DCP Midstream, LP, together with its subsidiaries, owns, operates, acquires, and develops a portfolio of midstream energy assets in the US.
It operates in two segments, Gathering and Processing, and Logistics and Marketing. The G & P segment is involved in gathering, compressing, treating, and processing natural gas; producing and fractionating natural gas liquids, and recovering condensate. The Logistics and Marketing segment engages in transporting, trading, marketing, and storing natural gas and NGLs, fractionating NGLs, and wholesale propane logistics. It owns and operates 60 plants and 62,000 miles of natural gas and NGLs pipelines, with operations in 17 states.
(Source: DCP site)
Management has made great progress in expanding and diversifying the company's operations over the past eight years. Logistics & Marketing now contributes 45% of EBITDA, vs. just 10% back in 2010:
Like many energy-related firms, DCP got caught up in the Q3-Q4 pullback from the crude oil price decline and has underperformed the market. However, it's now receiving much more support in these first few days of 2019. Three days doesn't prove a whole lot, but it looks like investors are taking a fresh look at some energy-related stocks in early 2019.
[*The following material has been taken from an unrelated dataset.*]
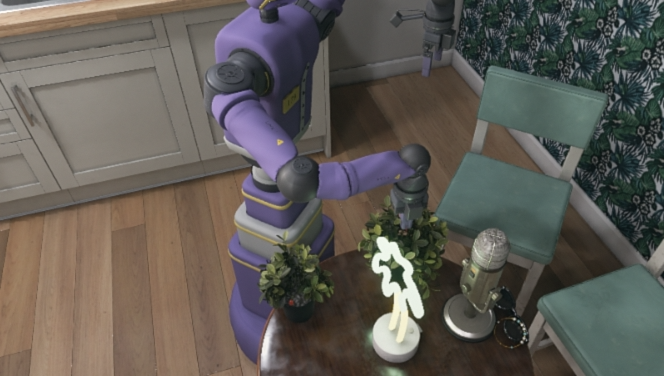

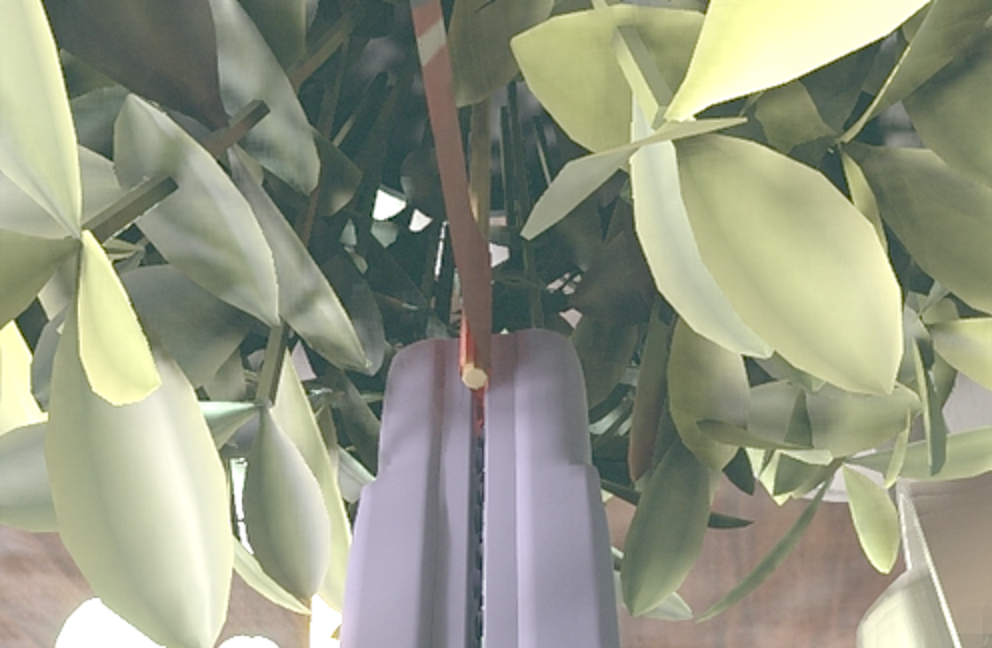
We can't really blame the analysts - they've given DCP several Buy and Outperform ratings over the past three months:
DCP also has received multiple upward earnings estimate revisions from analysts over the past month, although the average 2019 estimate is a bit lower now.
With its price decline, DCP's common units are 17.5% below analysts' lowest price target and 33.55% below the average $42.21 price target.
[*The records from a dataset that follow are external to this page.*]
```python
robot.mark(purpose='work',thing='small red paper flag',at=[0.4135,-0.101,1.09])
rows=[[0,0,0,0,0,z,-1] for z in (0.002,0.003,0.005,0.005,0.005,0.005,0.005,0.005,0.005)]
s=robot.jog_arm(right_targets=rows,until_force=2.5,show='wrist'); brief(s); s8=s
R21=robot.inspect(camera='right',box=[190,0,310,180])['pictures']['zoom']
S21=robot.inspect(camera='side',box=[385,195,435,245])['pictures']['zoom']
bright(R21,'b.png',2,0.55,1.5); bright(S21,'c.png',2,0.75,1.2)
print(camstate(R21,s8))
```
One insider took the analysts' advice and ponied up $65K to buy 2,500 units last week, at $26.10. So far, that was a smart move - he's up nearly 7.5% in a week.
But what if you think those analyst price targets are a bunch of malarkey? Here are a few ways to hedge your bet and goose your yield on DCP's common units, on a short-term basis.
The February $30.00 call strike pays $.80, similar to DCP's $.78 quarterly payout, which allows you to "double your dividend" (yes, we know it's called a distribution, but "double dividend" is a catchier marketing phrase).
Our Covered Calls Table can give you more details on this and more than 35 other yield-enhancing trades, all of which are updated throughout the trading day.
You could try selling cash secured puts below DCP's common unit price. The February $25.00 put strike pays $.50, less than DCP's $.78 quarterly payout, but it gives you a much lower breakeven, of $24.50, which is just 1.3% above DCP's 52-week low.
Our Cash Secured Puts Table can give you more details on this and more than 35 other yield-enhancing trades, all of which are updated throughout the trading day.
At $28.05, DCP yields a hefty 11.12%, with 1.11X trailing coverage. It pays in a Feb/May/Aug/Nov. cycle, and unitholders receive a K-1 at tax time.
That 1.36X is quite an improvement over Q4 '17, when coverage was only .91X.
Management says that Q4 2018 won't be quite as strong as Q3 due to some timing issues "to materialize via higher maintenance capital, lower distributions from our JVs, as well as increased ethane rejection, and continued wide basis differentials for gas and the Conway NGL prices".
But they also said that, "we expect to exceed our guidance for both 2018 adjusted EBITDA and DCF." (Source: Q3 '18 call)
If you're looking for a more conservative income play, check out DCP's two preferred issues, DCP Midstream LP 7.875% Series B Fixed/Float Cumulative Redeemable Perpetual Preferred Units (DCP.PB) and DCP Midstream LP, 7.95% Series C Fixed/Float Cumulative Redeemable Perpetual Preferred Units (DCP.PC).
Obviously, brevity doesn't reign supreme when it comes to naming preferred stocks. In fact, you'll even be hard-pressed to find two financial sites that use the same ticker for them. Tickers can vary from DCP-A to DCP.PA to DCP/A, etc.
Like the DCP common units, the two preferred units also got discounted in the pullback, but to a much lesser extent. The B units are down ~12% since the September market highs, and the C units are down ~15% from their October '18 IPO, but they're both up so far in 2019.
They have very similar current yields - 9.05% for DCP.PB and 8.99% for DCP.PC. They pay in different schedules though, with DCP.PB paying in a March/June/Sept/Dec. schedule, and DCP.PC paying in a Jan/April/July/Oct. schedule.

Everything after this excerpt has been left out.